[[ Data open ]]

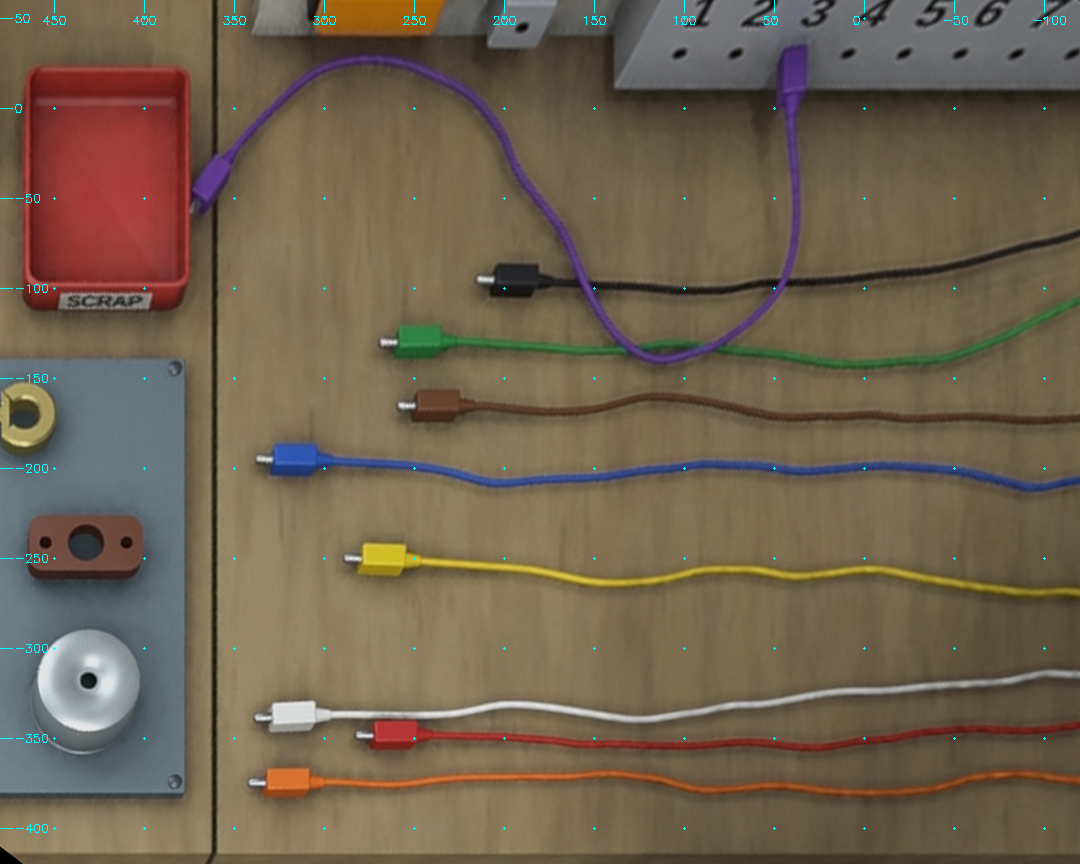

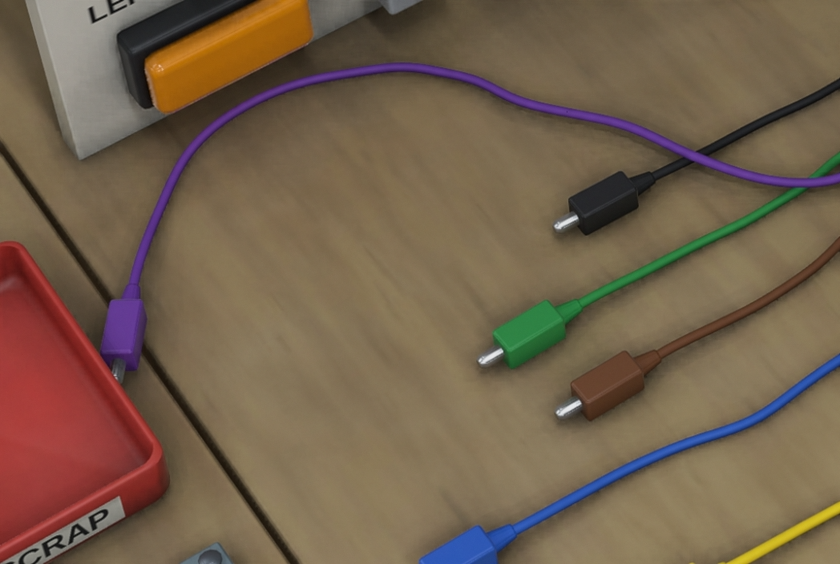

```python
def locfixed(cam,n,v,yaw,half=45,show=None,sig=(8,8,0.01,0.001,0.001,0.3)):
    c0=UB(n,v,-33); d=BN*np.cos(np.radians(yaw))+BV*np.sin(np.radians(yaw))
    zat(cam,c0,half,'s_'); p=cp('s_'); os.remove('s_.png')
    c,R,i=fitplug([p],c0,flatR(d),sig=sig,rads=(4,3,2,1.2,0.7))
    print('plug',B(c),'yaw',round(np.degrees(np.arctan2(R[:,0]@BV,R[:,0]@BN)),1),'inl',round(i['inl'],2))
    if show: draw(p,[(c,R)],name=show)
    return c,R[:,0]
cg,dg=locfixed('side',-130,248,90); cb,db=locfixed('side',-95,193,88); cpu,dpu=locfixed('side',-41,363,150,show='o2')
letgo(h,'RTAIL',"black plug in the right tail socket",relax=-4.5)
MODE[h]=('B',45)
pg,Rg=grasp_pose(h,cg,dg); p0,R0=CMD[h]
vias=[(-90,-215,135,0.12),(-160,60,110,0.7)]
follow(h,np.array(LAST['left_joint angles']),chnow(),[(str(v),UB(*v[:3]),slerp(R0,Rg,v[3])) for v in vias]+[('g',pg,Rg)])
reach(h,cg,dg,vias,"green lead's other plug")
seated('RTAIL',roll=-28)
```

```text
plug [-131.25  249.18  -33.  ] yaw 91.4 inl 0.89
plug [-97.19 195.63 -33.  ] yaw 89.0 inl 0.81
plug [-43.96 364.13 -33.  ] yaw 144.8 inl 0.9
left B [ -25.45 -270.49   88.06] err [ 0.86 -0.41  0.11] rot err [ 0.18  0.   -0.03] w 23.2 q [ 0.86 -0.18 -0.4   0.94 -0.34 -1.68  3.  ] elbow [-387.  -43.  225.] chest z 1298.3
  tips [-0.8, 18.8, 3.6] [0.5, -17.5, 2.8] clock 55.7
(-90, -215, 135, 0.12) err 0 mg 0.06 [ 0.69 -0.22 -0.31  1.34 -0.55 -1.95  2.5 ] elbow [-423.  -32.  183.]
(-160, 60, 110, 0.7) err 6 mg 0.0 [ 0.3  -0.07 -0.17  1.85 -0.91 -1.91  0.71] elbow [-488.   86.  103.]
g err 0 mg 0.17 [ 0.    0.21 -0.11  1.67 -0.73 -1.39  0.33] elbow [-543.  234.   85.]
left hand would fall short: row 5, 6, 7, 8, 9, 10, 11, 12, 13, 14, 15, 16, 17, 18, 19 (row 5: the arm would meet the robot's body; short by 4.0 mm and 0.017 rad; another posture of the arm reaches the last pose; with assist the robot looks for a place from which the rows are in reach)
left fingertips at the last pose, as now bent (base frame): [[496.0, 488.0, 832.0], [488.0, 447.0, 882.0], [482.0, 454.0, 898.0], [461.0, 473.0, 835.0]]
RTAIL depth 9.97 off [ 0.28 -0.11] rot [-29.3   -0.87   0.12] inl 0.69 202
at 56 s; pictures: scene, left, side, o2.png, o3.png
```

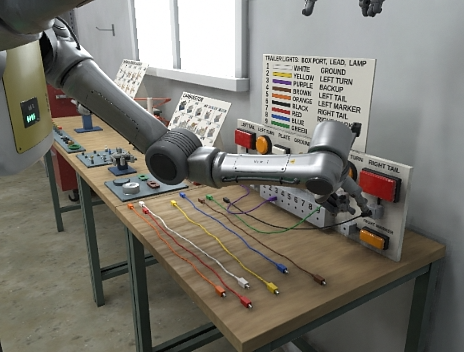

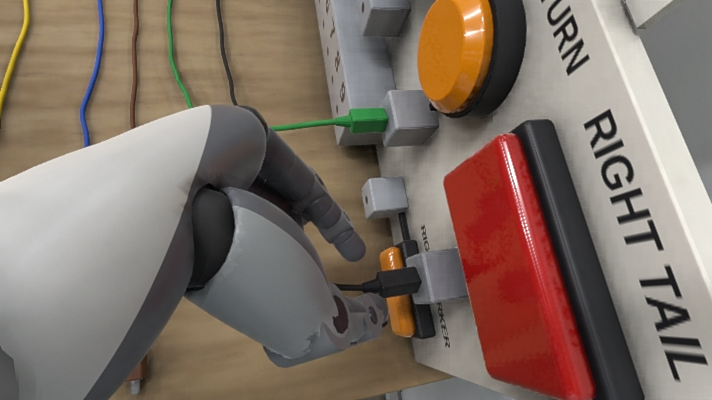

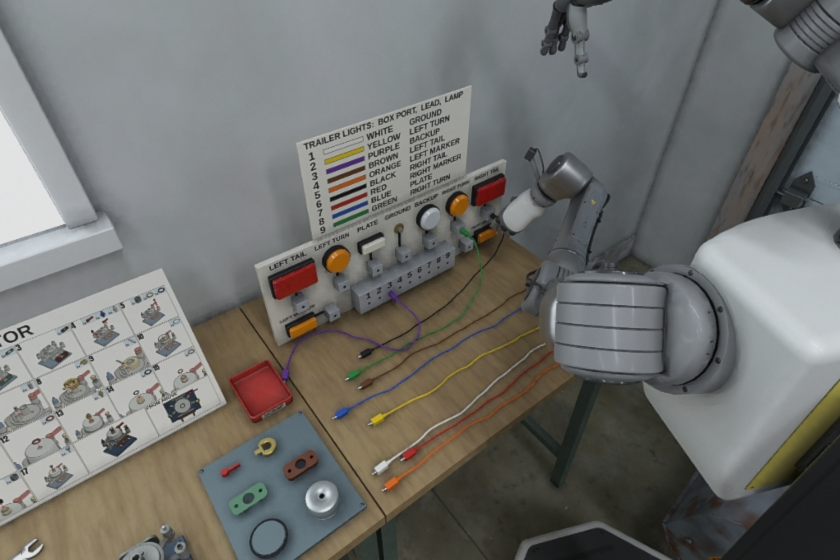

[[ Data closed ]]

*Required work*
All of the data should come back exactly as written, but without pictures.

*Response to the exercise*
```python
def locfixed(cam,n,v,yaw,half=45,show=None,sig=(8,8,0.01,0.001,0.001,0.3)):
    c0=UB(n,v,-33); d=BN*np.cos(np.radians(yaw))+BV*np.sin(np.radians(yaw))
    zat(cam,c0,half,'s_'); p=cp('s_'); os.remove('s_.png')
    c,R,i=fitplug([p],c0,flatR(d),sig=sig,rads=(4,3,2,1.2,0.7))
    print('plug',B(c),'yaw',round(np.degrees(np.arctan2(R[:,0]@BV,R[:,0]@BN)),1),'inl',round(i['inl'],2))
    if show: draw(p,[(c,R)],name=show)
    return c,R[:,0]
cg,dg=locfixed('side',-130,248,90); cb,db=locfixed('side',-95,193,88); cpu,dpu=locfixed('side',-41,363,150,show='o2')
letgo(h,'RTAIL',"black plug in the right tail socket",relax=-4.5)
MODE[h]=('B',45)
pg,Rg=grasp_pose(h,cg,dg); p0,R0=CMD[h]
vias=[(-90,-215,135,0.12),(-160,60,110,0.7)]
follow(h,np.array(LAST['left_joint angles']),chnow(),[(str(v),UB(*v[:3]),slerp(R0,Rg,v[3])) for v in vias]+[('g',pg,Rg)])
reach(h,cg,dg,vias,"green lead's other plug")
seated('RTAIL',roll=-28)
```

```text
plug [-131.25  249.18  -33.  ] yaw 91.4 inl 0.89
plug [-97.19 195.63 -33.  ] yaw 89.0 inl 0.81
plug [-43.96 364.13 -33.  ] yaw 144.8 inl 0.9
left B [ -25.45 -270.49   88.06] err [ 0.86 -0.41  0.11] rot err [ 0.18  0.   -0.03] w 23.2 q [ 0.86 -0.18 -0.4   0.94 -0.34 -1.68  3.  ] elbow [-387.  -43.  225.] chest z 1298.3
  tips [-0.8, 18.8, 3.6] [0.5, -17.5, 2.8] clock 55.7
(-90, -215, 135, 0.12) err 0 mg 0.06 [ 0.69 -0.22 -0.31  1.34 -0.55 -1.95  2.5 ] elbow [-423.  -32.  183.]
(-160, 60, 110, 0.7) err 6 mg 0.0 [ 0.3  -0.07 -0.17  1.85 -0.91 -1.91  0.71] elbow [-488.   86.  103.]
g err 0 mg 0.17 [ 0.    0.21 -0.11  1.67 -0.73 -1.39  0.33] elbow [-543.  234.   85.]
left hand would fall short: row 5, 6, 7, 8, 9, 10, 11, 12, 13, 14, 15, 16, 17, 18, 19 (row 5: the arm would meet the robot's body; short by 4.0 mm and 0.017 rad; another posture of the arm reaches the last pose; with assist the robot looks for a place from which the rows are in reach)
left fingertips at the last pose, as now bent (base frame): [[496.0, 488.0, 832.0], [488.0, 447.0, 882.0], [482.0, 454.0, 898.0], [461.0, 473.0, 835.0]]
RTAIL depth 9.97 off [ 0.28 -0.11] rot [-29.3   -0.87   0.12] inl 0.69 202
at 56 s; pictures: scene, left, side, o2.png, o3.png
```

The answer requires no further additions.